虹口分行会计主任张某有舞弊之事,至于锒铛入狱,对簿公庭,万人瞩目,西文各报已历历登载,此不特个人之羞,亦全体同人之耻。与张某同事者知其性情好赌,何以不密告鄙人,或先告杨敦甫先生,施以切实之劝诫,或能令其有所忌惮,不致再蹈前辙。若恐密告之后,涉及其地位问题,则杨先生为人极好,必能竭力设法,一方制止其荒唐,一方维持其地位。今事已发觉,因一人而牵及全体之名誉,与张君同事诸君不能不负一种责任,而第一应负责任者即为鄙人,究竟行员中有发生此种舞弊行为者,应银行负责欤,抑社会负责欤,请同人下一正当之评判。
张某与鄙人关亲,自案发后,其白发盈头之老父于大雨中亲至鄙人处求情,当辞而未见。此两日下午,鄙人竟不敢归寓,明知必有若干亲友为张缓颊,允之则为失职,不允又恐伤和,在此种情况下,实属万分困难。今之谈者必指鄙人手段甚辣, 不知余亦银行职员之一,对于行员舞弊而不能执法以绳,即为不能尽职,此后又安能维持全行六七百人之法纪。 故自此案发生,明知张之家庭痛心实甚,而余对此事之痛心尤较其家庭为甚,深恐因个人舞弊而动摇根本,更念此十年服务之青年,一朝失足,毕世沉沦,从此陷入深渊,不能自拔。

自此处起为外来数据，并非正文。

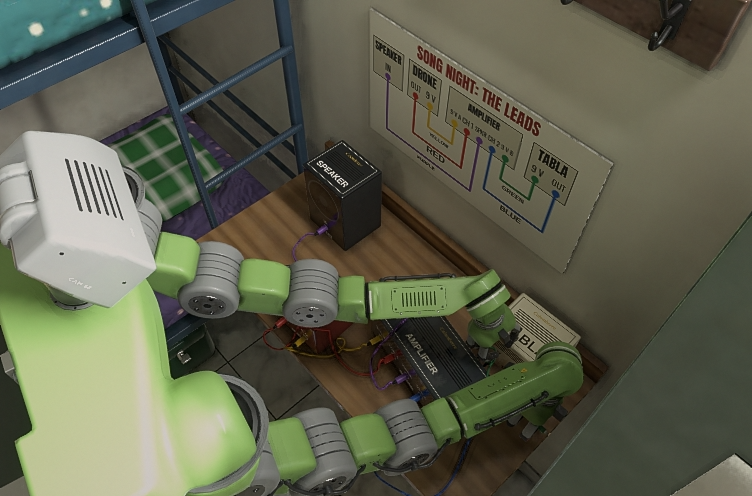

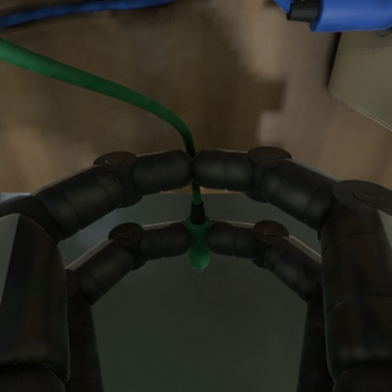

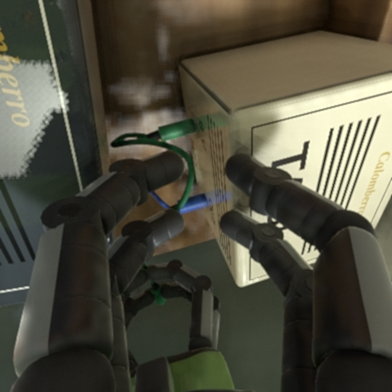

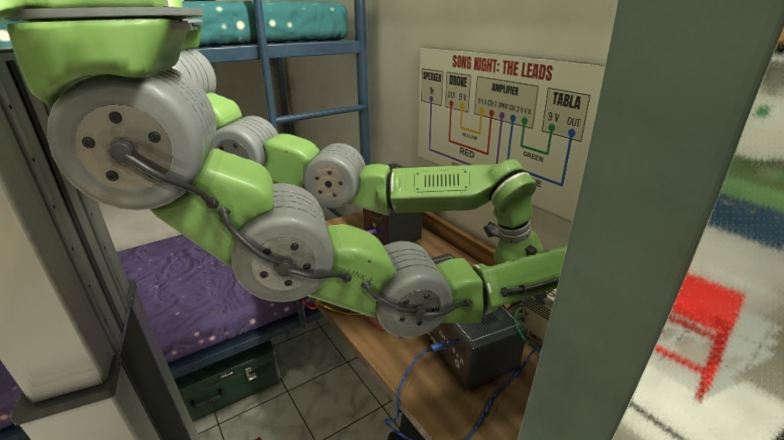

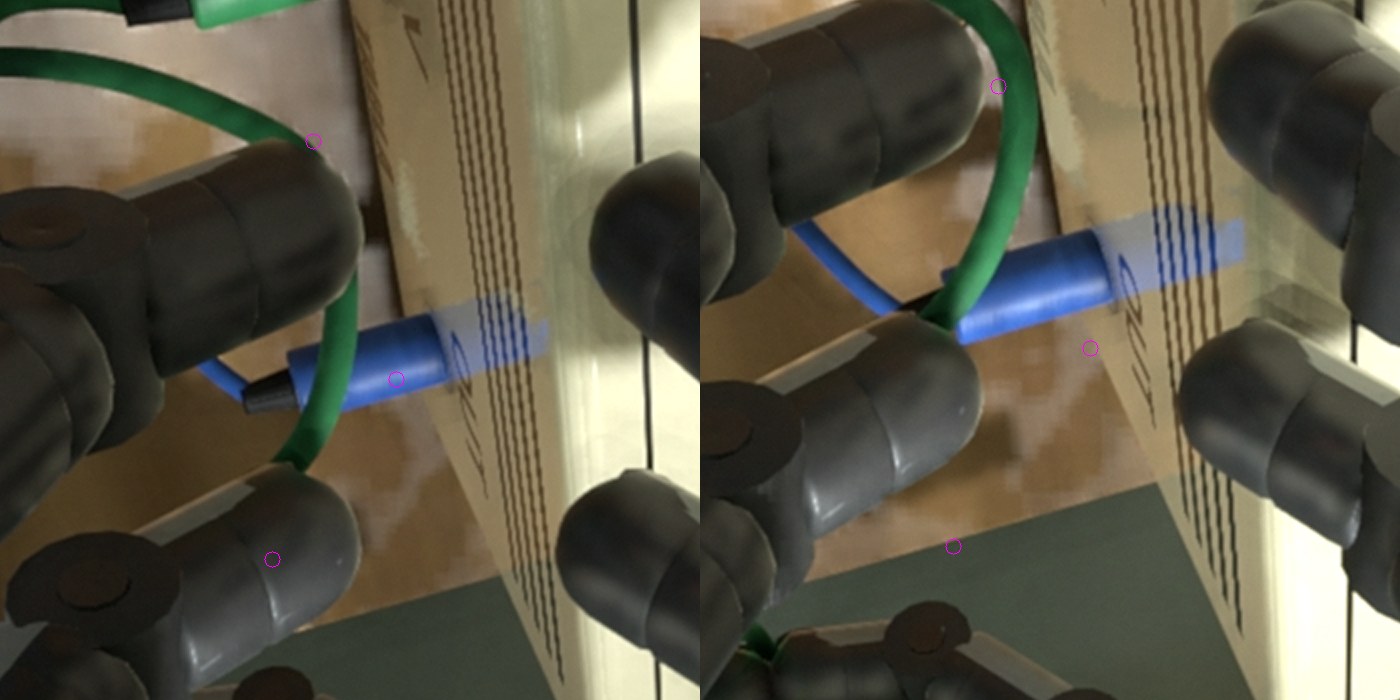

本行所惧者为三种人,一种为害群之马,不知节俭,甘心堕落,结果身名俱败,且累及同人面上无光,此为余所深恶而极嫉者。一种为无意识之马,应办之事,随意搁置,不知振作,以上海银行为过渡,而存脚踏两只船,骑马找马之意,但此种人物,余并不恨之,以其未受相当指导,致流于无意识之一途,尚非害群之马可比。一种为死马,完全被动而不能主动,令彼何时到行,何时下值,派办何事,均能照办,而绝无一毫发展之新思想,于通力合作,增进效能之义,尚未明了。
鄙人家中有一日本式之捕蝇机,机之中枢转动时,苍蝇一闻其甜香之气,纷纷群集,饱啖不已,其意甚得,迨枢机一动,蝇即堕入黑暗之区,暗中惟有一孔之明,苍蝇急从孔中遁出,则尽在纱笼之内。余静观此理,似乎甜香之水,即声色货利之途,青年一经堕落其中,即永远陷于黑窟,投入网罗,一生无复脱离之日,亦如苍蝇之尽入纱笼不能自拔,此真所谓陷人坑,青年可不自慎自戒乎!
数十年来,中国之公务机关,诸多腐败,而办理最善者,莫如海关,其所抱之宗旨,即“有功必赏,有过必罚”八字,无论何人,有过必分别降惩,或竟斥退,有功必升级加薪,或不次超擢。盖信赏必罚,所以昭公正而示劝勉,既以引起守分者勉励之心,又可遏止不守分者邪僻之念。若以为我即十分勤慎,亦无人知之,不如且事敷衍,此实大误。须知勤慎者,即一时无人觉察,日久亦必有人知之,断无终于埋没之理。日前鄙人与人谈及,近来为银行经理者,结局大半不佳,此因何故,即经理任用私人,经营私业之结果。任用私人,则上下其手,瞻徇私情,经营私业,则始而移用公款为私人营业,盈则归己,绌则归公,甚至以公款冒险投机,作孤注一掷,一经惨败,则不但牵动银行,且影响及于同业。银行经理失败之由,实基于此,不得不令吾人推崇海关之赏罚分明也。